Somos então, apresentados às rotinas destes personagens e suas principais dificuldades para sobreviver neste mundo pós-apocalíptico, cuja construção é feita através de recortes de jornais, sem muito aprofundamento. Ciente da história que quer contar, o filme se concentra em momentos específicos da trajetória da família, buscando uma sutileza na narrativa que as vezes serve às contextualizações necessárias para o crescimento dos personagens, e outras vezes deixa a desejar.

Percebe-se então, um potencial interessante para refletir sobre este modo de vida silencioso dos personagens, seja esta uma reflexão metafórica, ou não. Mas uma vez passadas todas as exposições, a segunda metade do filme procura capitalizar em cima da tensão construída, as vezes com exagero, deixando-o muito mais próximo de outras obras mais comerciais do gênero.

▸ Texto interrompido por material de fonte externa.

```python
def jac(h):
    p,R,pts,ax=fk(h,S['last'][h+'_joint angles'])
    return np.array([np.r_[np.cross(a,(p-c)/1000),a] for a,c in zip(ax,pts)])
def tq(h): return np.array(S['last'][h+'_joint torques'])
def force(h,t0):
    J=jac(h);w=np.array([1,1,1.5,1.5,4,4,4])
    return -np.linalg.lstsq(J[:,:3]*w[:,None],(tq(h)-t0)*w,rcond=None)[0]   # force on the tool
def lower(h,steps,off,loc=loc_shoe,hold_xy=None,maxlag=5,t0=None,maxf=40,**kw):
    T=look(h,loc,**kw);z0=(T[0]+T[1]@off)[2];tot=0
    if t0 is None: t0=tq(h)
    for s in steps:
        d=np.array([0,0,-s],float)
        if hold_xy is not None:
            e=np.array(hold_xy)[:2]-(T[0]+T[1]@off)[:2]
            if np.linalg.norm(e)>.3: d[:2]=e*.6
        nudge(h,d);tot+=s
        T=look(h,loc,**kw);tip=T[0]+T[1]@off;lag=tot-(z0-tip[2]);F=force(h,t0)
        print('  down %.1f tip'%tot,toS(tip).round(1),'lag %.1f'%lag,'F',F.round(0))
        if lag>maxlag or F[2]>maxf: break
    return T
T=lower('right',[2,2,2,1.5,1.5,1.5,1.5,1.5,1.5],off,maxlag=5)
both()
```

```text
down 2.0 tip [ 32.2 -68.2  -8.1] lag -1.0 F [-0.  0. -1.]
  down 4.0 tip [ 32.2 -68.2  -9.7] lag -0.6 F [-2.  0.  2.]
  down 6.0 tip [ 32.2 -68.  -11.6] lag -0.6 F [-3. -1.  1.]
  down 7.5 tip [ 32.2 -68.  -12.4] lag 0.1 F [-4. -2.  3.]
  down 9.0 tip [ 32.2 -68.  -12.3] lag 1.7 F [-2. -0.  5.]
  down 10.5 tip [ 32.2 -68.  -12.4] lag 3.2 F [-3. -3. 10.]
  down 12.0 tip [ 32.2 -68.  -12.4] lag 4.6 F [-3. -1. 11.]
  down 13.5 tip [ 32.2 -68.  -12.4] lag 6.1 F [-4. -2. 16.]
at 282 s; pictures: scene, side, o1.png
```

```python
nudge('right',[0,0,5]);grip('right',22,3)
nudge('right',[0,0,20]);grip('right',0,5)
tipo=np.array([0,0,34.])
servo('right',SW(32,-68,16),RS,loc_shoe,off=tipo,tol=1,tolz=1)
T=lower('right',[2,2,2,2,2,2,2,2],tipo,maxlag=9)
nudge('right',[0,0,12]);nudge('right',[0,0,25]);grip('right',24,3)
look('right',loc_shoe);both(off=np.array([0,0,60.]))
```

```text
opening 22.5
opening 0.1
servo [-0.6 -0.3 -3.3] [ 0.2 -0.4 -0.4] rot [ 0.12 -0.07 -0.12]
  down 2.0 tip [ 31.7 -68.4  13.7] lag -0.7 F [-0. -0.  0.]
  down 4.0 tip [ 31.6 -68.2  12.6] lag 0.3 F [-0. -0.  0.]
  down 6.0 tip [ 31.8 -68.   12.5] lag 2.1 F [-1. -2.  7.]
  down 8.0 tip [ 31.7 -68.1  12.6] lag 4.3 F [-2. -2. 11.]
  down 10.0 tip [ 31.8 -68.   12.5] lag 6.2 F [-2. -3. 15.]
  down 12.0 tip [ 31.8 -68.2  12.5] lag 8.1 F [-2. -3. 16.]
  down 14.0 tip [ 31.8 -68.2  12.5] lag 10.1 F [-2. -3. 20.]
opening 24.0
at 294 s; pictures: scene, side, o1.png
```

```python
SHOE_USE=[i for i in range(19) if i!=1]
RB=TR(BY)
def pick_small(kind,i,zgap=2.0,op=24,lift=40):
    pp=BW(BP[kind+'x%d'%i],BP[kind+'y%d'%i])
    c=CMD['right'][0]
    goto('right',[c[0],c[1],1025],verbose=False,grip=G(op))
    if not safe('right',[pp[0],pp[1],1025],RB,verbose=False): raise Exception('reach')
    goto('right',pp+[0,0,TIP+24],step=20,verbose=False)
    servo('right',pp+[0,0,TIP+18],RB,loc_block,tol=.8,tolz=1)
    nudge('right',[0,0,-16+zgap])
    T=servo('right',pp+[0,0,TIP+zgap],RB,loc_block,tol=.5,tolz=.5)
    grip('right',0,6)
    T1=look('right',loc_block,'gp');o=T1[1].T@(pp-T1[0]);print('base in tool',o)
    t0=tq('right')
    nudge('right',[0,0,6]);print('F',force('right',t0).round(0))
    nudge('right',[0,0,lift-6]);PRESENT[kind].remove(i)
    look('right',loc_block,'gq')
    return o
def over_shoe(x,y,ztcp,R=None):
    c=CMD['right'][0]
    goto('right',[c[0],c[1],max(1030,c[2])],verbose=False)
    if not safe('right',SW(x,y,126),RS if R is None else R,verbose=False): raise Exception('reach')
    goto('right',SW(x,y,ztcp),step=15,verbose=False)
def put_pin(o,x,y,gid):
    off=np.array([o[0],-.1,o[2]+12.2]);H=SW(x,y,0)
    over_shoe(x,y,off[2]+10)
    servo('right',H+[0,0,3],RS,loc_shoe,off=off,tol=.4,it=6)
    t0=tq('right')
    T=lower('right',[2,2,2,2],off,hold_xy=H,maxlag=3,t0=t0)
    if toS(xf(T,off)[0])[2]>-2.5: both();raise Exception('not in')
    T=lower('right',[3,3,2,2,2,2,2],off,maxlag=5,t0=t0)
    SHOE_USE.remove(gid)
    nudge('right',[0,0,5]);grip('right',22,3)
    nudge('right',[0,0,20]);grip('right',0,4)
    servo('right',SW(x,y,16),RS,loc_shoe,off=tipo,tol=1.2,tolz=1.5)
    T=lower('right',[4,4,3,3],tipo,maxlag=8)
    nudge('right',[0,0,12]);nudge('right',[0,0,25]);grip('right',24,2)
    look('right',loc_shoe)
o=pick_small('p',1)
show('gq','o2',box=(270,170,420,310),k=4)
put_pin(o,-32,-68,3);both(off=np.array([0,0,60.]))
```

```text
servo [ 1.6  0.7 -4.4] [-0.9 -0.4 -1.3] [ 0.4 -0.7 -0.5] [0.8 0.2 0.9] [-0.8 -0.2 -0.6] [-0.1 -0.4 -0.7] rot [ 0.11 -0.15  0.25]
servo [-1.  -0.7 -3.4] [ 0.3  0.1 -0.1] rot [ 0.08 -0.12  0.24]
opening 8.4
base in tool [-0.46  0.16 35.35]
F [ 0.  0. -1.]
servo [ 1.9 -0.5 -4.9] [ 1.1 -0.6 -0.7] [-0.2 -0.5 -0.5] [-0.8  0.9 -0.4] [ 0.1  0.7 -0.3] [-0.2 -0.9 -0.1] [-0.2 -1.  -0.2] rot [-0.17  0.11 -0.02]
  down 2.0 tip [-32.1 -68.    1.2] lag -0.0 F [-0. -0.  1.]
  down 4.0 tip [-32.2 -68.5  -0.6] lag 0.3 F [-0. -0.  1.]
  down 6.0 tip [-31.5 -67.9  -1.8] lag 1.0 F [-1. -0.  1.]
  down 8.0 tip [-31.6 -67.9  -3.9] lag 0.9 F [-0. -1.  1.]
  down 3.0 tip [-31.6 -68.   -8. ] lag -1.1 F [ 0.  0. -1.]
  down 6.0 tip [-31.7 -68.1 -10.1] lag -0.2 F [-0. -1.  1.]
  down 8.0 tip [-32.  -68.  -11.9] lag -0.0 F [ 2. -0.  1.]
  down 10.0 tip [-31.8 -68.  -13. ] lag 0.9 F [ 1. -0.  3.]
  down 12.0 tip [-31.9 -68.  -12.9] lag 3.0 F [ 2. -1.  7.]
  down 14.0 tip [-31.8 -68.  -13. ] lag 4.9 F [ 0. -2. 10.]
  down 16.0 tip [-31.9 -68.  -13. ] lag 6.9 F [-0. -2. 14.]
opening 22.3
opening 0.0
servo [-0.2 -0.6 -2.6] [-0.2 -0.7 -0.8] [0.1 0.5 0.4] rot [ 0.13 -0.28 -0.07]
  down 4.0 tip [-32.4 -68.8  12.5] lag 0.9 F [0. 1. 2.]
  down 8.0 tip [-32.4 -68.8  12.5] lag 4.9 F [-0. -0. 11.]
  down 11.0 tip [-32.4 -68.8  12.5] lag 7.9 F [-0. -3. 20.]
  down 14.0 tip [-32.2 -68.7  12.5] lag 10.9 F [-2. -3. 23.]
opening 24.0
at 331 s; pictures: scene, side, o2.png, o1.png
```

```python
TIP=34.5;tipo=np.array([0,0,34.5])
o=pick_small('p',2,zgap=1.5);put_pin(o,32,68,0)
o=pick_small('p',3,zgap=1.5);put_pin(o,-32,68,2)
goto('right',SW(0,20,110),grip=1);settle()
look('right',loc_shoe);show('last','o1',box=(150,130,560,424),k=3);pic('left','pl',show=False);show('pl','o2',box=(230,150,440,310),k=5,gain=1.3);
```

Uma vez que a ação começa a surgir com mais frequência, Um Lugar Silencioso se aproveita de diversas convenções e progressões típicas de filmes de terror, que ofuscam a premissa original. Soluções pouco acreditáveis, conveniências narrativas e imagens de impacto gratuitas vão se tornando cada vez mais frequentes, sacrificando o engajamento natural que vinha sido conquistado até então e, consquentemente, diminuindo o valor emocional pretendido para as cenas finais.

O trabalho sonoro do filme, evidentemente destacado graças à proposta, é competente e guia muito bem o foco do espectador por entre as cenas mais lentas. Na fotografia, volto à citar a sutilieza que, na maior parte do primeiro e segundo ato, também faz um bom trabalho ao destacar o ambiente e os pontos de interesse da trama.

Um Lugar Silencioso é uma boa adição ao gênero de filmes de terror. Um gênero conhecido por suas inovações, mas atualmente carente destas. Deve agradar aos fãs mais aficionados e também ao público geral sem muita dificuldade, mas fica evidente o potencial que o filme tinha para que sua execução fosse tão memorável quanto à sua proposta, caso não tivesse se rendido às expectativas do espectador.